The royal demesne had increased under Philip I and Louis VI, but had slightly diminished under Louis VII. The first major increase to the royal demesne came in 1185, when Philip acquired the County of Amiens. He purchased the County of Clermont-en-Beauvaisis in 1218, and following the death of Robert I, Count of Alençon, in 1219, Philip obtained the city and county of Alençon. Philip's eldest son, Louis, inherited the County of Artois in 1190, when Queen Isabella died.

===Royal army===
The main source of funding for Philip's army was the royal demesne. In times of conflict, he could immediately call up 250 knights, 250 horse sergeants, 100 mounted crossbowmen, 133 crossbowmen on foot, 2,000 foot sergeants, and 300 mercenaries. Towards the end of his reign, the king could muster some 3,000 knights, 9,000 sergeants, 6,000 urban militiamen, and thousands of foot sergeants. Using his increased revenues, Philip was the first Capetian king to build a French navy actively. By 1215, his fleet could carry a total of 7,000 men. Within two years, his fleet included 10 large ships and many smaller ones.

===Expulsion of Jews===
Reversing his father's tolerance and protection of Jews, Philip in 1180 ordered French Jews to be stripped of their valuables, ransomed and converted to Christianity on pain of further taxation.

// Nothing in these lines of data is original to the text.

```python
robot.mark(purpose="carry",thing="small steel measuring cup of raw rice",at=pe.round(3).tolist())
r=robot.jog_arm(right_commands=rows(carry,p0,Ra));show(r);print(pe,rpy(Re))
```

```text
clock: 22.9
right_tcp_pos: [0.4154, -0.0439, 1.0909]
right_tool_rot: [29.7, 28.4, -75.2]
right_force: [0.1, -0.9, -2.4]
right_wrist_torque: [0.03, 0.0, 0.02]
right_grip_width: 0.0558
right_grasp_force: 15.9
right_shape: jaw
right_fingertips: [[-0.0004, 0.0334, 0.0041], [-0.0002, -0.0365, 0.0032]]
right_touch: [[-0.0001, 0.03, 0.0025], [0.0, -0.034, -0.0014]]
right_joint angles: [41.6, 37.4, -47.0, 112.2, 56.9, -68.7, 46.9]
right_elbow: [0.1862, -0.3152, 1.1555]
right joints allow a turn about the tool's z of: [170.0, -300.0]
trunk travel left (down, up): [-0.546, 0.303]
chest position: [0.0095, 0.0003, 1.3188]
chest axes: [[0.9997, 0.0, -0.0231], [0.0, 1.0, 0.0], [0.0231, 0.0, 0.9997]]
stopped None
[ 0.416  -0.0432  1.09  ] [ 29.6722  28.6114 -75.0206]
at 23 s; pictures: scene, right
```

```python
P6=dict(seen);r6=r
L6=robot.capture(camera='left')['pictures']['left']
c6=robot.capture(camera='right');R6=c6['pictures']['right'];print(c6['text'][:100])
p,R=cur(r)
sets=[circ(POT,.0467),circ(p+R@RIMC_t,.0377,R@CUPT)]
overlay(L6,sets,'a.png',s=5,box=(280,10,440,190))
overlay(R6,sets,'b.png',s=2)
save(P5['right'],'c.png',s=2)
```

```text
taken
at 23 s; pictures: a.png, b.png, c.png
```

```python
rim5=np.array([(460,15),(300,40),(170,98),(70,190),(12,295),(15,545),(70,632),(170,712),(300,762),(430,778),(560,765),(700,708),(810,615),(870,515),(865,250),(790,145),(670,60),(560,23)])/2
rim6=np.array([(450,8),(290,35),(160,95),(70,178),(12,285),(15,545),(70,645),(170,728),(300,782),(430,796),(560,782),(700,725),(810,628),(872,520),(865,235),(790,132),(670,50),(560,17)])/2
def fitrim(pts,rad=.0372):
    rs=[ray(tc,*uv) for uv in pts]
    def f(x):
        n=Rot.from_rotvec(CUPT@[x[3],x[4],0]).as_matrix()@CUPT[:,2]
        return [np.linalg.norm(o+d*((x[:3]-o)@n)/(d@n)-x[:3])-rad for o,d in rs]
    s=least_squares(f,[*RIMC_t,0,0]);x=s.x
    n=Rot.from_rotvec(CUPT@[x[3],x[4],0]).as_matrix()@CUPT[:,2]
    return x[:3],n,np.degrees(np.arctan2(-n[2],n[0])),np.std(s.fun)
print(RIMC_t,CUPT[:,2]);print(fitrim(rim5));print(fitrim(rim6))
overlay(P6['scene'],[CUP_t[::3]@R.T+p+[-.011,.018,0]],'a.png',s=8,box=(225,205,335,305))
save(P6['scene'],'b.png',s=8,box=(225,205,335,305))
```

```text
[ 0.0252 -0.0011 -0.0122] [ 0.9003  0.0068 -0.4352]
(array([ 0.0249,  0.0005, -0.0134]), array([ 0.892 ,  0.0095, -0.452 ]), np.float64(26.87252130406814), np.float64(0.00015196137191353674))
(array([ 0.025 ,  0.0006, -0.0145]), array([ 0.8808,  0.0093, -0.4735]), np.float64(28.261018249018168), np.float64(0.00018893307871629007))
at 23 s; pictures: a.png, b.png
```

In April 1182, partially to enrich the French crown, he expelled all Jews from the demesne and confiscated their goods. Philip expelled them from the royal demesne in July 1182 and had Jewish houses in Paris demolished to make way for the Les Halles market. The measures were profitable in the short-term, the ransoms alone bringing in 15,000 marks and enriching Christians at the expense of Jews. Ninety-nine Jews were burned alive in Brie-Comte-Robert. In 1198, Philip allowed Jews to return.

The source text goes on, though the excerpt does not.